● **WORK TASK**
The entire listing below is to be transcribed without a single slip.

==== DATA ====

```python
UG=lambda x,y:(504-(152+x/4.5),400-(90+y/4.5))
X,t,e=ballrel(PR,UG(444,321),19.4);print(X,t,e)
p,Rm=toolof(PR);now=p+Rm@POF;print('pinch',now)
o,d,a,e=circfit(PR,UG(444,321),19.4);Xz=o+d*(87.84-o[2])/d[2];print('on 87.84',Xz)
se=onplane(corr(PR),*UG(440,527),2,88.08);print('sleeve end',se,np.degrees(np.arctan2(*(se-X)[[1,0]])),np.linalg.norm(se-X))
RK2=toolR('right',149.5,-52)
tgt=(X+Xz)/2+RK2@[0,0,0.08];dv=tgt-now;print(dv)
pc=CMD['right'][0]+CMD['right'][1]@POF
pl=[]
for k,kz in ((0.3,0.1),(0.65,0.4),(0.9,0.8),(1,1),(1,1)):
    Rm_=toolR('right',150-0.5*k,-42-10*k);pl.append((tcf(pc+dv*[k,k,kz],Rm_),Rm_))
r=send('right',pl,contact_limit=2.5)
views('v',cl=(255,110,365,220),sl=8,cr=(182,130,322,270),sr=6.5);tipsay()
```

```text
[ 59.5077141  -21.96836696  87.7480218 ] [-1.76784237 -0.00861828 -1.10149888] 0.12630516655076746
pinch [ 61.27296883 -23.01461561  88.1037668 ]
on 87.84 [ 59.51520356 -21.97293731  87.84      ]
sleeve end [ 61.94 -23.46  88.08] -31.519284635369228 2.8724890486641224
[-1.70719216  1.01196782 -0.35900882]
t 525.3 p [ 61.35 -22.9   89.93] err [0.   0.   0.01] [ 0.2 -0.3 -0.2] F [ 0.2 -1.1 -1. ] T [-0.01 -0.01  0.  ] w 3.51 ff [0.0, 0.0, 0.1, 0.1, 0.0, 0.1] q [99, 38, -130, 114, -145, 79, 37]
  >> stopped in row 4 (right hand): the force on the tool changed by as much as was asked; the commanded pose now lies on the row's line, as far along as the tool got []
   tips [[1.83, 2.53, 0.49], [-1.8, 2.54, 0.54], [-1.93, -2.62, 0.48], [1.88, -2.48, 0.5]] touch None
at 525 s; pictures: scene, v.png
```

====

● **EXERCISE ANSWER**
```python
UG=lambda x,y:(504-(152+x/4.5),400-(90+y/4.5))
X,t,e=ballrel(PR,UG(444,321),19.4);print(X,t,e)
p,Rm=toolof(PR);now=p+Rm@POF;print('pinch',now)
o,d,a,e=circfit(PR,UG(444,321),19.4);Xz=o+d*(87.84-o[2])/d[2];print('on 87.84',Xz)
se=onplane(corr(PR),*UG(440,527),2,88.08);print('sleeve end',se,np.degrees(np.arctan2(*(se-X)[[1,0]])),np.linalg.norm(se-X))
RK2=toolR('right',149.5,-52)
tgt=(X+Xz)/2+RK2@[0,0,0.08];dv=tgt-now;print(dv)
pc=CMD['right'][0]+CMD['right'][1]@POF
pl=[]
for k,kz in ((0.3,0.1),(0.65,0.4),(0.9,0.8),(1,1),(1,1)):
    Rm_=toolR('right',150-0.5*k,-42-10*k);pl.append((tcf(pc+dv*[k,k,kz],Rm_),Rm_))
r=send('right',pl,contact_limit=2.5)
views('v',cl=(255,110,365,220),sl=8,cr=(182,130,322,270),sr=6.5);tipsay()
```

```text
[ 59.5077141  -21.96836696  87.7480218 ] [-1.76784237 -0.00861828 -1.10149888] 0.12630516655076746
pinch [ 61.27296883 -23.01461561  88.1037668 ]
on 87.84 [ 59.51520356 -21.97293731  87.84      ]
sleeve end [ 61.94 -23.46  88.08] -31.519284635369228 2.8724890486641224
[-1.70719216  1.01196782 -0.35900882]
t 525.3 p [ 61.35 -22.9   89.93] err [0.   0.   0.01] [ 0.2 -0.3 -0.2] F [ 0.2 -1.1 -1. ] T [-0.01 -0.01  0.  ] w 3.51 ff [0.0, 0.0, 0.1, 0.1, 0.0, 0.1] q [99, 38, -130, 114, -145, 79, 37]
  >> stopped in row 4 (right hand): the force on the tool changed by as much as was asked; the commanded pose now lies on the row's line, as far along as the tool got []
   tips [[1.83, 2.53, 0.49], [-1.8, 2.54, 0.54], [-1.93, -2.62, 0.48], [1.88, -2.48, 0.5]] touch None
at 525 s; pictures: scene, v.png
```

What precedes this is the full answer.